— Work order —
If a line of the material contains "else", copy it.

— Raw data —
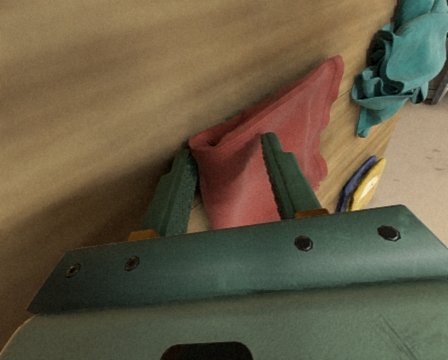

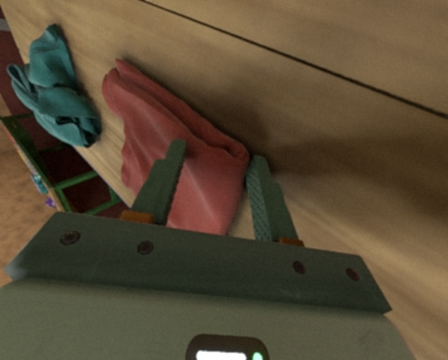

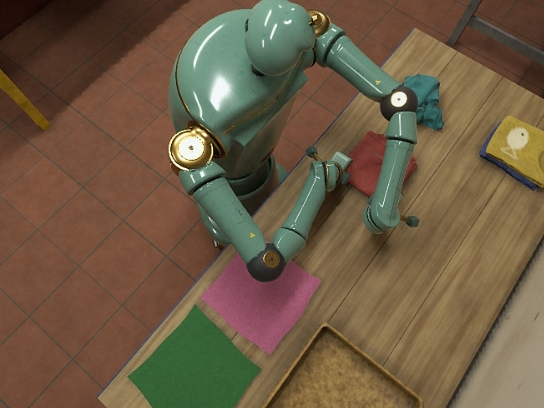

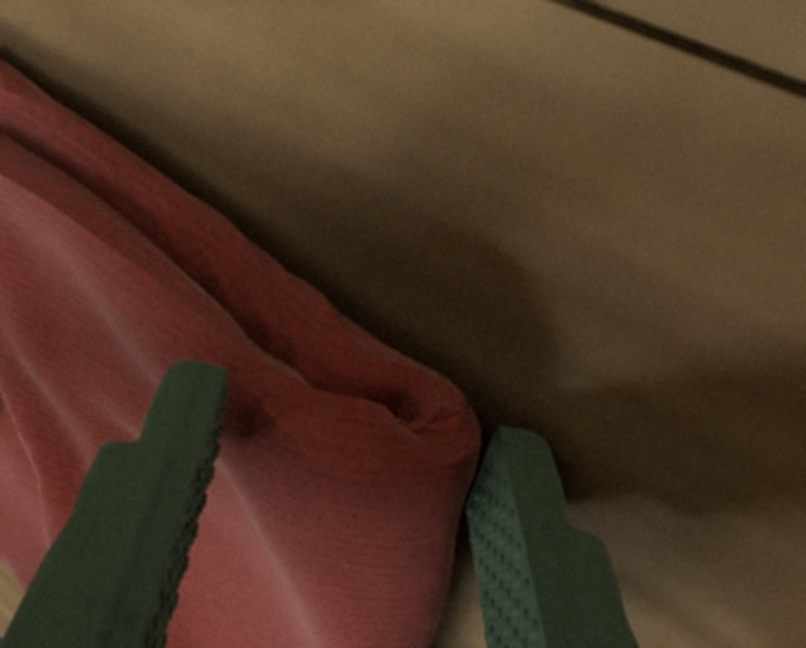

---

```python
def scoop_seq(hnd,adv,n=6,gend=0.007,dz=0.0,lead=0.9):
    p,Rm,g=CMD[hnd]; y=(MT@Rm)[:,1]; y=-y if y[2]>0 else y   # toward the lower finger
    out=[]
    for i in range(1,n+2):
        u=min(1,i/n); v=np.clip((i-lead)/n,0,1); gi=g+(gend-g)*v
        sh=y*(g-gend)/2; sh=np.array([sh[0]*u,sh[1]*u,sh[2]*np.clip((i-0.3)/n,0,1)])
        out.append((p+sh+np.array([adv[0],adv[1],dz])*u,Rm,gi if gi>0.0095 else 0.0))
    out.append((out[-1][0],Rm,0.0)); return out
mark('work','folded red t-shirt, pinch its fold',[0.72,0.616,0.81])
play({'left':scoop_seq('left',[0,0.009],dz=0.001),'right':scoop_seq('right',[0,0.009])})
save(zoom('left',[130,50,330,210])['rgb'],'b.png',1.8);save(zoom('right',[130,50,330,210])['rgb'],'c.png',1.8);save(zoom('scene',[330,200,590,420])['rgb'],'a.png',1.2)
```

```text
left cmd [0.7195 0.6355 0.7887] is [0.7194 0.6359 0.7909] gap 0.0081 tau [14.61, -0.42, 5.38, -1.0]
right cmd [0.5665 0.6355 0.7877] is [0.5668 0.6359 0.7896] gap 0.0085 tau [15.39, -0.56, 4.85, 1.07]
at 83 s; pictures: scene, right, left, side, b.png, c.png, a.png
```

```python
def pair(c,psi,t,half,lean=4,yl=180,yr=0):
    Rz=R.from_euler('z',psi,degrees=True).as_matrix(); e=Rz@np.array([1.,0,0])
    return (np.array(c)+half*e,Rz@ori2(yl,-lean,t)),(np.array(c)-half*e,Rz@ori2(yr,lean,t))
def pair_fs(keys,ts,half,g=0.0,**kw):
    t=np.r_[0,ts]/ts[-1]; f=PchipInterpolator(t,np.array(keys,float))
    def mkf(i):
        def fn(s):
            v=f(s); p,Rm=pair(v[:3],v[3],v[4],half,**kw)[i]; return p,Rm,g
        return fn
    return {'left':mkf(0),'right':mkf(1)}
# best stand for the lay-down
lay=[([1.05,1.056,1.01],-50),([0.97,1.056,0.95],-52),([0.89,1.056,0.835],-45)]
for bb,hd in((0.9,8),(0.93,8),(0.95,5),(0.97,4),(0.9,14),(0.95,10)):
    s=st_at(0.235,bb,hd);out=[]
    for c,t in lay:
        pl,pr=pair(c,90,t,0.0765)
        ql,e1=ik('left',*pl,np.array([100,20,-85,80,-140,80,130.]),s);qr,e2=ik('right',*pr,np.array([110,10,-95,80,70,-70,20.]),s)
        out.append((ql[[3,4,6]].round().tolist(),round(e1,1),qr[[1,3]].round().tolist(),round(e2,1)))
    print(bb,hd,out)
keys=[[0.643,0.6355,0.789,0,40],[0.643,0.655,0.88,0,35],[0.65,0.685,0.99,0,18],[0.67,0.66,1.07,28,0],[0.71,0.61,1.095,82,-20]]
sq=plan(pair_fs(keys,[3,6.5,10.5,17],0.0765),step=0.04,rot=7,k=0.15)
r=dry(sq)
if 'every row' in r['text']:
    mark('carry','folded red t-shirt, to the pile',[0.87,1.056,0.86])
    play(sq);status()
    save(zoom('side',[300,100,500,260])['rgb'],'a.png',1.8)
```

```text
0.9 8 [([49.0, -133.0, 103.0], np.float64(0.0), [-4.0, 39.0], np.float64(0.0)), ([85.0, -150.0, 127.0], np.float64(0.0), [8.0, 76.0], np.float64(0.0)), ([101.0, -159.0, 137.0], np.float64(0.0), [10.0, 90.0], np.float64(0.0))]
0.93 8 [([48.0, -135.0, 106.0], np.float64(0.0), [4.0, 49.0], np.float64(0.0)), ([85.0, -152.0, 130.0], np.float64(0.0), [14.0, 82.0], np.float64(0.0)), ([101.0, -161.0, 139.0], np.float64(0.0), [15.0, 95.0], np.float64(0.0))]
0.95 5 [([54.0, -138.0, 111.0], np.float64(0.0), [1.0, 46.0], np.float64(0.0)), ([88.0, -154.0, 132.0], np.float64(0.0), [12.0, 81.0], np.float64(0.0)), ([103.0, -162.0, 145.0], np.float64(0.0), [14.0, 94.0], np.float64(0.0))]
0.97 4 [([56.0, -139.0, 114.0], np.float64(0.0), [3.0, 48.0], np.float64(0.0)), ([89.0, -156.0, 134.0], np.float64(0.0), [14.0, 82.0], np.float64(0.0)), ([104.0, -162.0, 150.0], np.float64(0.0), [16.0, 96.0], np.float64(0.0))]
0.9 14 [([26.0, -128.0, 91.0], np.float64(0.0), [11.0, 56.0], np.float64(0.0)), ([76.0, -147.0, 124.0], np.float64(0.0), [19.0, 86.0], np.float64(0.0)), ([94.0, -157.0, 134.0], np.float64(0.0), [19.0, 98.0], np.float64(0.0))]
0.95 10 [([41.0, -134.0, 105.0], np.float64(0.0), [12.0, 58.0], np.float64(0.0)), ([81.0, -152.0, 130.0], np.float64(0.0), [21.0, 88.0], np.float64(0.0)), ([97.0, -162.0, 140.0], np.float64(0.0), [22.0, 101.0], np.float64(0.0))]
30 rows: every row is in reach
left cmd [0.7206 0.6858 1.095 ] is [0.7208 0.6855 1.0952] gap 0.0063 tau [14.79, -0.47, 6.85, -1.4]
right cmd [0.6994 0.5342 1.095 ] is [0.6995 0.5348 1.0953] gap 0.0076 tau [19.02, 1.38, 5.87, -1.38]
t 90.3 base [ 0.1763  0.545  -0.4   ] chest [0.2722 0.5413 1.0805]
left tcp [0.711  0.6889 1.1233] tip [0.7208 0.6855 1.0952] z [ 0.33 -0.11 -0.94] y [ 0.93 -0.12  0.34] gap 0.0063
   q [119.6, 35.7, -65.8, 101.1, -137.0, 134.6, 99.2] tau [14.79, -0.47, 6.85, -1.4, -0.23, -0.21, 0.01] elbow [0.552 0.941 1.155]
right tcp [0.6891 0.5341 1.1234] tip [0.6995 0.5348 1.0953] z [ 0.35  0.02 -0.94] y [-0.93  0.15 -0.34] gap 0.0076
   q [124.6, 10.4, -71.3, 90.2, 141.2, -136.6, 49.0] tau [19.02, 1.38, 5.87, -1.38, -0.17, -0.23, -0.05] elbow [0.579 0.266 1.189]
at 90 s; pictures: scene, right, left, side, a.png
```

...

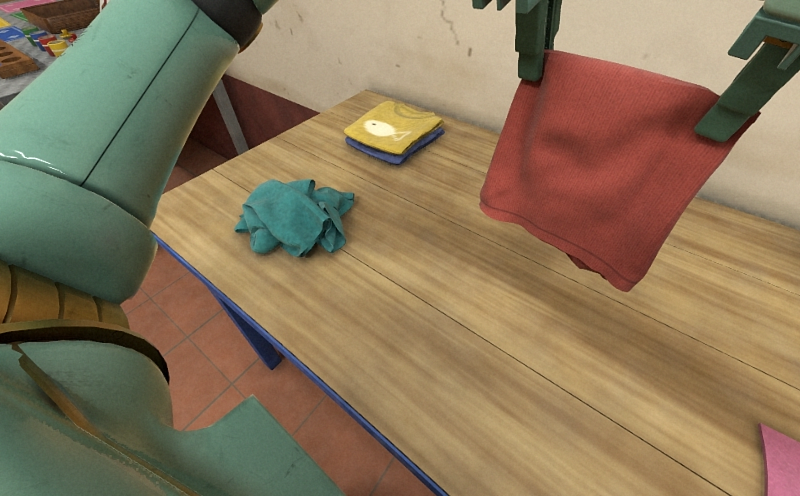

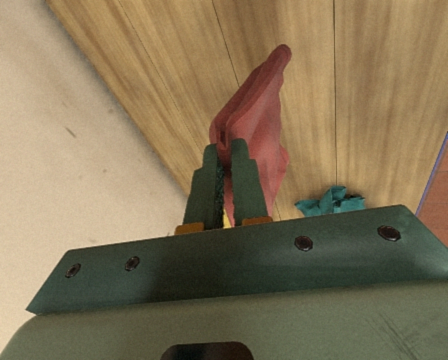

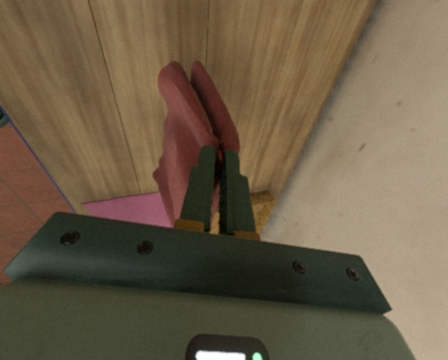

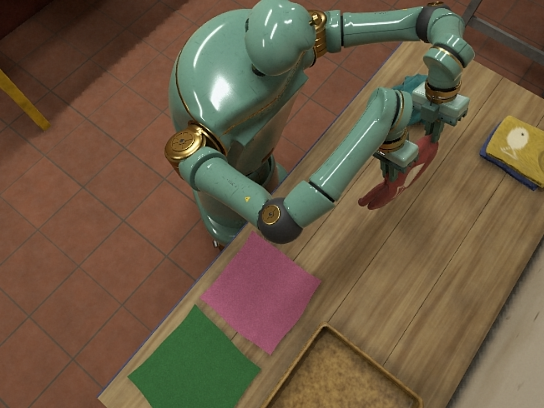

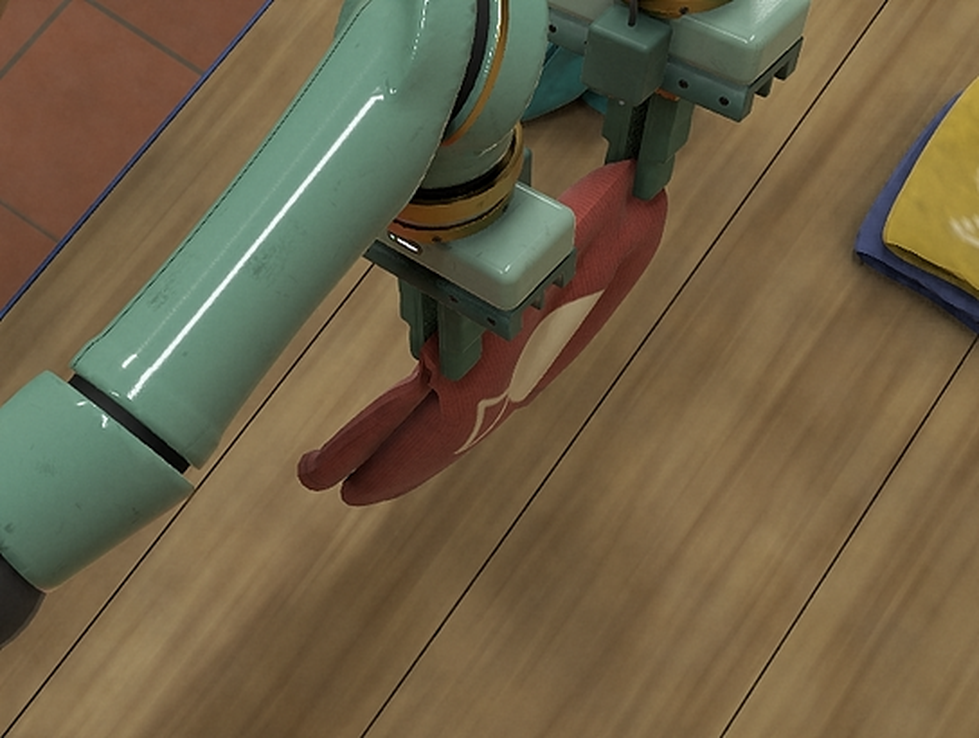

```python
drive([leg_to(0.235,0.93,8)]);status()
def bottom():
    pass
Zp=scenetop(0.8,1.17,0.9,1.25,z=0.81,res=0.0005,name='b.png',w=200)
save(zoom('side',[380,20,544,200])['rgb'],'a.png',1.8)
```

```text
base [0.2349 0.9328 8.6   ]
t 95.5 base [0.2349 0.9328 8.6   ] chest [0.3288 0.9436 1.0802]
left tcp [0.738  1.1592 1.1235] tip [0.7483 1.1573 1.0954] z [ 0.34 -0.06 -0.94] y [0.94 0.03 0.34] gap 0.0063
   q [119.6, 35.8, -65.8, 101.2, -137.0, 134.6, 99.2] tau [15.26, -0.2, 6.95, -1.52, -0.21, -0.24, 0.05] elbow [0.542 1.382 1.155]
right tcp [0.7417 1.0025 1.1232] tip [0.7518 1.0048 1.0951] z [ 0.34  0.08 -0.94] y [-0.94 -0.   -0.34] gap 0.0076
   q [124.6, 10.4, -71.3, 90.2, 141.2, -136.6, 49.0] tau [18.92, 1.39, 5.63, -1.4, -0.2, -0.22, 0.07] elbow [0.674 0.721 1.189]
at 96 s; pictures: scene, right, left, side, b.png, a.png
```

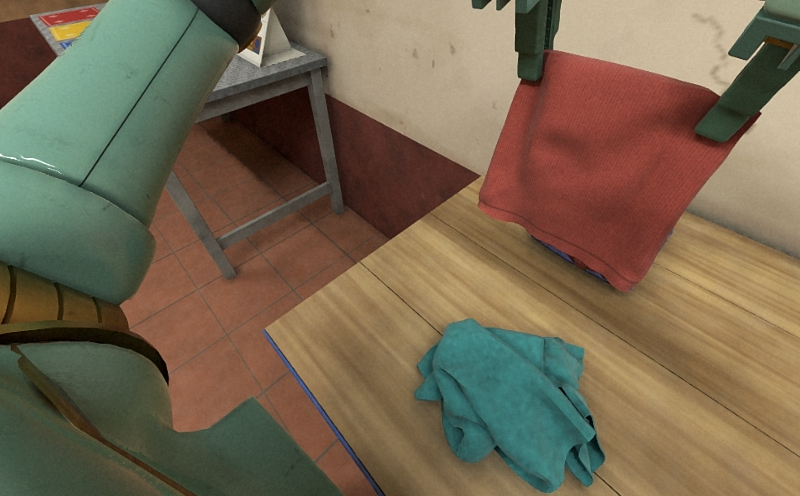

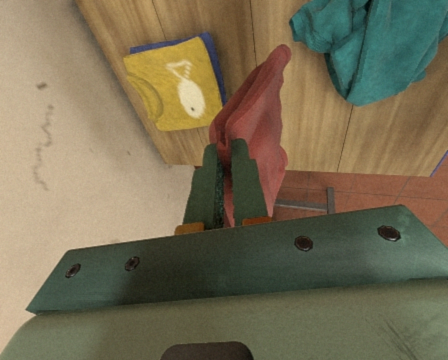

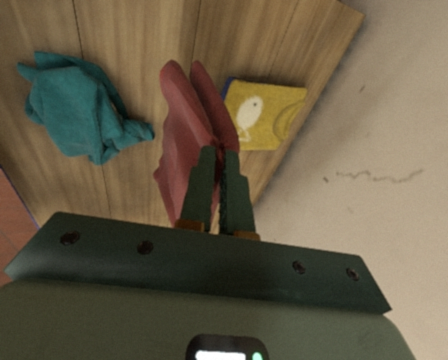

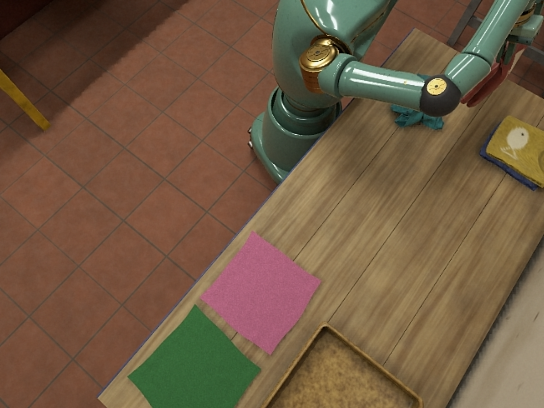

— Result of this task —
    p,Rm,g=CMD[hnd]; y=(MT@Rm)[:,1]; y=-y if y[2]>0 else y   # toward the lower finger
        out.append((p+sh+np.array([adv[0],adv[1],dz])*u,Rm,gi if gi>0.0095 else 0.0))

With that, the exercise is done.